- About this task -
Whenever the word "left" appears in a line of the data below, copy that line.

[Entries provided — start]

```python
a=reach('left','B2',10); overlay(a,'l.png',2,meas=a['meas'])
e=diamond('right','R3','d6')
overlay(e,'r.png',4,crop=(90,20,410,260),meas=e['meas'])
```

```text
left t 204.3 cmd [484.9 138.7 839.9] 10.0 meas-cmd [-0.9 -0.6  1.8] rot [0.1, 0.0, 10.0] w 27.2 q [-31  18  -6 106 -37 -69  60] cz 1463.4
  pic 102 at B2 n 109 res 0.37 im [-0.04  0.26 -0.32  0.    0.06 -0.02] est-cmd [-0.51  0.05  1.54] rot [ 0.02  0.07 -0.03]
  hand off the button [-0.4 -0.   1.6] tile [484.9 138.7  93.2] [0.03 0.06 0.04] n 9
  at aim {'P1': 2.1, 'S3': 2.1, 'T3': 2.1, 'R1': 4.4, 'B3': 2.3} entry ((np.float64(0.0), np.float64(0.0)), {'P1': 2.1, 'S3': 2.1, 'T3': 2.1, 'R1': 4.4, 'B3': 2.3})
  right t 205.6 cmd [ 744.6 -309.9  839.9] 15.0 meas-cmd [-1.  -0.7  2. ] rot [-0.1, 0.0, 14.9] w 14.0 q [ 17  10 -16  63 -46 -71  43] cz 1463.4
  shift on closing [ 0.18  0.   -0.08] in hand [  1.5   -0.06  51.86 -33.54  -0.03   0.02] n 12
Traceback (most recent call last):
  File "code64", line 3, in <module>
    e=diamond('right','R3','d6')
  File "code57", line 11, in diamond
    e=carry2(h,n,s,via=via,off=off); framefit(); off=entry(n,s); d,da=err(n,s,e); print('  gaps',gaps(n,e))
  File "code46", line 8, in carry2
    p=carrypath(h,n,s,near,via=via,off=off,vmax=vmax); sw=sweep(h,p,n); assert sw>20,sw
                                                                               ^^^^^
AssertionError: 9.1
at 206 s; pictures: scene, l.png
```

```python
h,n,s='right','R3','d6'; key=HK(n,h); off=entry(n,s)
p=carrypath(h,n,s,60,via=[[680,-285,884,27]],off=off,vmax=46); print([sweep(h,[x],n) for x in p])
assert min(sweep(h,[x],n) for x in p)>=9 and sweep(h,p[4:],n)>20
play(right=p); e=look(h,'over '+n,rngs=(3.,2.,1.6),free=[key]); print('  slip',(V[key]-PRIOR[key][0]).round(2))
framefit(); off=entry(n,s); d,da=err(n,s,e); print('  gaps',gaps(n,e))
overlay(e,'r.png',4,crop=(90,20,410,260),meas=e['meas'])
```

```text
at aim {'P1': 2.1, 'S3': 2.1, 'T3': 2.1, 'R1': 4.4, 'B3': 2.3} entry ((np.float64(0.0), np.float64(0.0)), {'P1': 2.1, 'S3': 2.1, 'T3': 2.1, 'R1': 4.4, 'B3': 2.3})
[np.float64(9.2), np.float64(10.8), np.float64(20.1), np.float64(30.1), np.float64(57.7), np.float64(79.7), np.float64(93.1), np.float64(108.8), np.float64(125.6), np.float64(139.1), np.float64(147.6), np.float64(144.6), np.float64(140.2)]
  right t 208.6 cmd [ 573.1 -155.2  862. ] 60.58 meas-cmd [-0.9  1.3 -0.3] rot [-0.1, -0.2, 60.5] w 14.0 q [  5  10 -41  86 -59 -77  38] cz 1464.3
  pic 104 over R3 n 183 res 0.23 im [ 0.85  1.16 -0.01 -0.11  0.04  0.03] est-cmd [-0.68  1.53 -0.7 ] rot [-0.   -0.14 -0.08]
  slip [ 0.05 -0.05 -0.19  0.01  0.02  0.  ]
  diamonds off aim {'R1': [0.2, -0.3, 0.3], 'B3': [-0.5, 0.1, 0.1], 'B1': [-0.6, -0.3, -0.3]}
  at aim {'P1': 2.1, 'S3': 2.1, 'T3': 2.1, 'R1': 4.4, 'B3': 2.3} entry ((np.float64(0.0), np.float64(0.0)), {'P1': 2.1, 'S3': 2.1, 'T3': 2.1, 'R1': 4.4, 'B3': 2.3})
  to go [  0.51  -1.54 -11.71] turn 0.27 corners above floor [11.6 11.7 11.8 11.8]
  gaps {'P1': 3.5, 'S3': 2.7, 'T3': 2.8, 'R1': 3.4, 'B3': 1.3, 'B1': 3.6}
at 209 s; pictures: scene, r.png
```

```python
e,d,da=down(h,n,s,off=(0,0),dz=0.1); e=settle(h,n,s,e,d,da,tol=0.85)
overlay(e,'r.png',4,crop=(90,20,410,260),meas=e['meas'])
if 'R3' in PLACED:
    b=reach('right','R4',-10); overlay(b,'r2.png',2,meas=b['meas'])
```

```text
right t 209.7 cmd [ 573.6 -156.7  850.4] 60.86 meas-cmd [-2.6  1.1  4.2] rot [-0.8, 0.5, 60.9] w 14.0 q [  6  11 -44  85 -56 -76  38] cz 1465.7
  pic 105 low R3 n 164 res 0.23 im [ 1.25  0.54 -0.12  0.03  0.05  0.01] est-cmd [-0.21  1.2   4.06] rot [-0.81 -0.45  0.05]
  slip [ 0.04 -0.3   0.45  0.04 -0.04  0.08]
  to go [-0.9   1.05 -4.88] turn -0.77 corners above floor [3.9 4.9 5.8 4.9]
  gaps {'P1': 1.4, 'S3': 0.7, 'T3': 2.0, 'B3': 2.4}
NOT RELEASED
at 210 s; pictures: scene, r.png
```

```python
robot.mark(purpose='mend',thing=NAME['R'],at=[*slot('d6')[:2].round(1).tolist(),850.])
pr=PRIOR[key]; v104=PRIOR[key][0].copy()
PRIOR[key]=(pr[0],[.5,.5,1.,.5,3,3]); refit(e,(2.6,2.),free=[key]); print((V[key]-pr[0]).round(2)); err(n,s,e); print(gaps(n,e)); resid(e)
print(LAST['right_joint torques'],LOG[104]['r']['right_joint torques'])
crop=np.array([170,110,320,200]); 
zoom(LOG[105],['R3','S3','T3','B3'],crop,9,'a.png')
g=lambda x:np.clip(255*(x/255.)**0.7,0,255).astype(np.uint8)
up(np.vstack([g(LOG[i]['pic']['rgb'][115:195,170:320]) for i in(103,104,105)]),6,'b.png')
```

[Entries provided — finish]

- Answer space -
a=reach('left','B2',10); overlay(a,'l.png',2,meas=a['meas'])
left t 204.3 cmd [484.9 138.7 839.9] 10.0 meas-cmd [-0.9 -0.6  1.8] rot [0.1, 0.0, 10.0] w 27.2 q [-31  18  -6 106 -37 -69  60] cz 1463.4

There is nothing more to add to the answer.